Hamburger Abendblatt: Wie ist die Stimmung beim Team des Reeperbahn Festivals nach anderthalb Jahren Pandemie?

Alexander Schulz: Wir sind alle ein bisschen ausgelaugt. Am anstrengendsten ist es, sich immer wieder neu zu motivieren, wenn im Laufe dieser langen Zeit ständig etwas wegbricht, auf das man gesetzt hatte. Etwa die Hoffnung auf eine so hohe Impfquote, dass das Reeperbahn Festival in diesem Jahr wieder ohne größere Einschränkungen stattfinden kann. Auf manche Fragen der Mitarbeiterinnen und Mitarbeiter, wie es denn nun weitergehe, konnte ich in den vergangenen Monaten einfach keine Antwort geben. Dass jetzt das Festival stattfindet, ist auch wichtig für die Motivation des Teams, das darunter leidet, dass inzwischen nur noch die Veranstaltungsbranche von schweren Einschnitten betroffen ist. Am Anfang der Pandemie ging es um eine gemeinsame Anstrengung aller zum Wohle besonders gefährdeter Bevölkerungsgruppen – und das war richtig so. Inzwischen aber müssen allein wir als Veranstaltungsbranche diese massiven Einschränkungen hinnehmen - zum Wohle der kleinen Gruppe der volljährigen Ungeimpften. Das kann ich doch niemandem mehr plausibel erklären.

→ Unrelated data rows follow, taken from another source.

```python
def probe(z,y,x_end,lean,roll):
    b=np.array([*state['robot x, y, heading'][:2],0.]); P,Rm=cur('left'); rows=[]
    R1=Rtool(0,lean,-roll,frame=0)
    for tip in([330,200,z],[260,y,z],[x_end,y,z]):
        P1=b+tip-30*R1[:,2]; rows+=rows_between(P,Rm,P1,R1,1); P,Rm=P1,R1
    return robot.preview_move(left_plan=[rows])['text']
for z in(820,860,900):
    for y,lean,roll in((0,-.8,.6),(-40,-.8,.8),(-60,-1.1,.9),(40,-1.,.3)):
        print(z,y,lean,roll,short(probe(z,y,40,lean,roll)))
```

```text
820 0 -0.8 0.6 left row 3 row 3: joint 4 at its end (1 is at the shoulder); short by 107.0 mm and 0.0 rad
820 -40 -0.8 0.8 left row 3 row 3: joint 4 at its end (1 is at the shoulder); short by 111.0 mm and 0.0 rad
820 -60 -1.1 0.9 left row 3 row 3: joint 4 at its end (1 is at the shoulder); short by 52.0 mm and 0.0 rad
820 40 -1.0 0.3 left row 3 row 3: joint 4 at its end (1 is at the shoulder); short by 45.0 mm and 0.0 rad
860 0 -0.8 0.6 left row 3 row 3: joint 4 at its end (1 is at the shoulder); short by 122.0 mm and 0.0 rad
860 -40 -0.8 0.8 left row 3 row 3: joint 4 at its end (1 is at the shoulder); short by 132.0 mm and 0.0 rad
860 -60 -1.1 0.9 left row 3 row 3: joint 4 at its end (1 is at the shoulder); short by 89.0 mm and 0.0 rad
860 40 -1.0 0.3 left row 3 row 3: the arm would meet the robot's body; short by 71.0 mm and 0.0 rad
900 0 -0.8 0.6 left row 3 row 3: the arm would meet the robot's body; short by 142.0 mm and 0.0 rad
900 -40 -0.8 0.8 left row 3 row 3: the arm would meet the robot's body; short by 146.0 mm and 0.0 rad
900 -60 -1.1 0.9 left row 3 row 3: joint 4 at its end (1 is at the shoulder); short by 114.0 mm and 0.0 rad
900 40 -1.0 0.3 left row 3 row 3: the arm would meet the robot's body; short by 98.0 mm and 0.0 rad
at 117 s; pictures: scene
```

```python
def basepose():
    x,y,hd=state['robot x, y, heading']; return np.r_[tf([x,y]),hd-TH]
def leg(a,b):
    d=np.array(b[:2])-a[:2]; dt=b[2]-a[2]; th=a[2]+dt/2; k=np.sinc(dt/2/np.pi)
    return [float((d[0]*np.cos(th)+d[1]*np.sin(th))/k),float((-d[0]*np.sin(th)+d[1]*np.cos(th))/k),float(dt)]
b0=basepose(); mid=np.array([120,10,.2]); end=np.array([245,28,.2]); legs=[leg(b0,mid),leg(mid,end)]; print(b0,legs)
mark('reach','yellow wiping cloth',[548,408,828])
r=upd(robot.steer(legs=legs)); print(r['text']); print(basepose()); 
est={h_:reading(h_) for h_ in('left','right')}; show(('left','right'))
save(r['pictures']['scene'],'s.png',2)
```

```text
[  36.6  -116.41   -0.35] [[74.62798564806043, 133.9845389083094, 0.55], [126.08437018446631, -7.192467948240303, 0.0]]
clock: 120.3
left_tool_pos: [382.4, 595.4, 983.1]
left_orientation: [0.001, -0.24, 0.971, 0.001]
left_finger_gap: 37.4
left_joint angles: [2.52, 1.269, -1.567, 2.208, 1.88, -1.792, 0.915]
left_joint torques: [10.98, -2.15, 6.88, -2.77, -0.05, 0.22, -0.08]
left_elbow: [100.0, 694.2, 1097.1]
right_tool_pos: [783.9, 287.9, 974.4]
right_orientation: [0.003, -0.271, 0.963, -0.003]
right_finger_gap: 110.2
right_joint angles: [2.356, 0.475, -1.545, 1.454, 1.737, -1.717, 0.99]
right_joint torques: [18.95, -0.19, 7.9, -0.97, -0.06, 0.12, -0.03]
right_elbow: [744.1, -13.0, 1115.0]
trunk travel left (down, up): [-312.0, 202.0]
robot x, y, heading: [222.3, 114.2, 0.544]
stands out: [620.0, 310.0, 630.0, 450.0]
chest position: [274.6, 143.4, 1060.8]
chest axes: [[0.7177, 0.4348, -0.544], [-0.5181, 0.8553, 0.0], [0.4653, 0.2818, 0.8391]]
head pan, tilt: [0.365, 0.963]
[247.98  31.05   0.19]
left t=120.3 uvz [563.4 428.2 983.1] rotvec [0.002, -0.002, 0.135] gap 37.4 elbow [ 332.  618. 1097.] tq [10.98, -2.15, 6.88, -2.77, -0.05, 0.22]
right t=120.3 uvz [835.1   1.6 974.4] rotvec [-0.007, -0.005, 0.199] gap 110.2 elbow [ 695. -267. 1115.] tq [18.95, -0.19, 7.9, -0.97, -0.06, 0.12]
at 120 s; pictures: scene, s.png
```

Das Reeperbahn Festival hat sich gegen die 2G-Option und für 3G entschieden. Warum?

Schulz: Das hat mehrere Gründe. Wir veranstalten an etwa 35 Spielorten Konzerte, dazu in 15 Orten unterschiedliche Formate für die Fachbesucher im Tagesprogramm. In der geltenden Verordnung wird zwischen Bühnen- und Publikumsraum unterschieden, und das ist für uns auch sehr wichtig, denn im Publikumsraum könnten wir so die 2G-Regularien anwenden, auf und hinter der Bühne die 3G-Regeln – das ist bei der Vielzahl der Künstlerinnen und Künstler, die aus ganz unterschiedlichen Ländern kommen, notwendig. Allerdings müssen Publikums- und Bühnenbereich, so die Vorgabe, architektonisch und baulich klar voneinander getrennt sein. Das aber ist in bis zu zwölf der 35 Locations nicht darstellbar, und je kleiner ein Haus ist, desto unwahrscheinlicher ist es, dass es eine solche räumliche Trennung gibt.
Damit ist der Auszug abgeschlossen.